Jews have bristled about this casting decision as an example of “Jew Face” — “gentiles” playing Jews — but American movie audiences don’t want to see an unattractive Jewess — like Emily Rossum — play such a role — and casting an “attractive” Jewish actress like Natalie Portman would be the equivalent of casting Felicity Jones — because audiences have far less sympathy for ugly leading “heroines” — Jewish or not.
Of course, Barbara Streisand was really the first overtly Jewish actress who played Jews successfully, first in Funny Girl and then in What’s Up Doc? — both comedies — but then she starred in the 1973 blockbuster melodrama The Way We Were — about the highly unlikely romance between the handsome WASP Robert Redford and the quirky, frumpy, unattractive Jewish communist, Barbara Streisand.
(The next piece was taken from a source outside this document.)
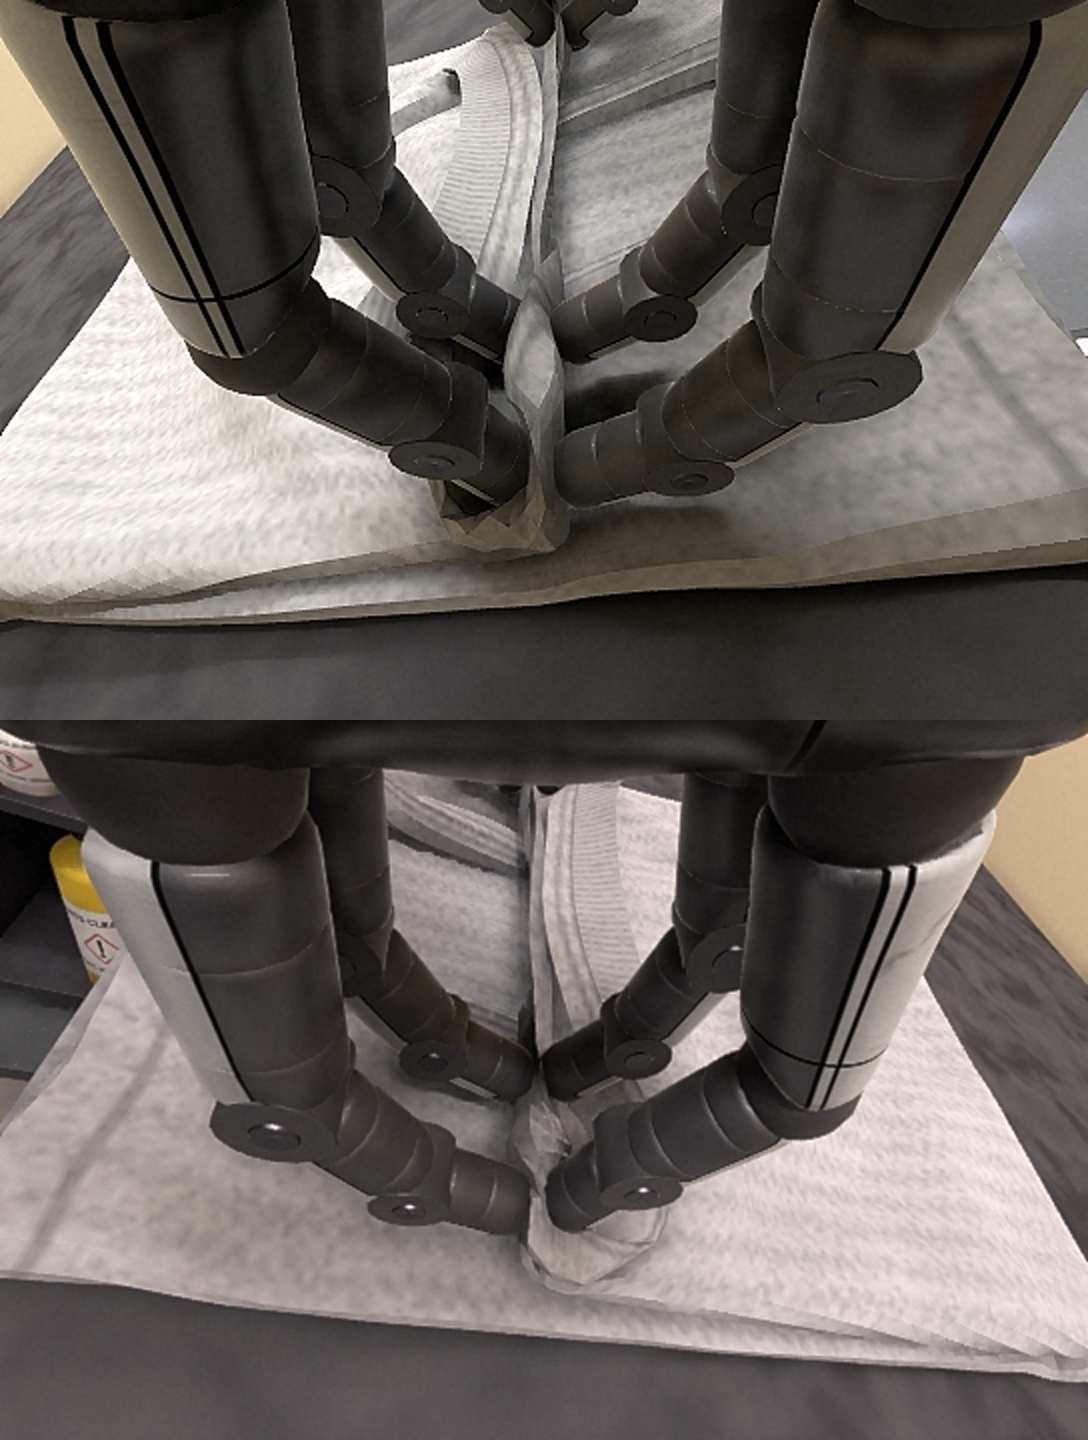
What most people don’t know is that the screenplay treatment for The Way We Were was written by producer Arthur Laurents — a Jewish homosexual — who was obsessed with gentile “golden boys” — and Streisand’s character is based on himself — while Redford’s character is based on his real life “gentile” gay partner.
Perhaps this is why The Way We Were has aged so poorly and becomes less convincing and more cringe-worthy with each passing year — because it is based on a Jewish homosexual fantasy — but in the real world, the Robert Redfords of the world would never be attracted to the Barbara Streisands of the world — except in the envious fantasies of the most Jewish of Jews.
Jewish producer Zvi Howard Roseman — a friend of Laurents — explained this Jewish sexual obsession with handsome, unattainable WASPs:
“The Jew is the dynamic one, and when you fall in love with a vapid shegetz [a male shiksa], it’s because he’s the one you want to be, the beautiful one. That’s what attracts some Jews to Gentiles, the vapidity. There’s no drama.”
So there you have it — straight from the horse’s mouth — Jewish producers and directors continue to cast attractive and accomplished “gentile” actors even in roles meant for Jews — using “Jew Face” — because Jews envy and want to possess what they can’t have — White beauty.
And aside from narcissistic Jewish navel gazers, most Jews would rather see an attractive “gentile” on the big screen portraying a Jew than one of their own — after all, Hollywood has always been based on Jewish fantasies that they can be “just like us” — and desired by us.
In fact, Jews have a long history of also doing “Nazi Face” — Jewish actors playing “Nazis” is completely acceptable and “convincing” — but White actors cannot be trusted to play a Jew with the proper “nuance” and “complexity” to satisfy Jews who can’t even define what a Jew is.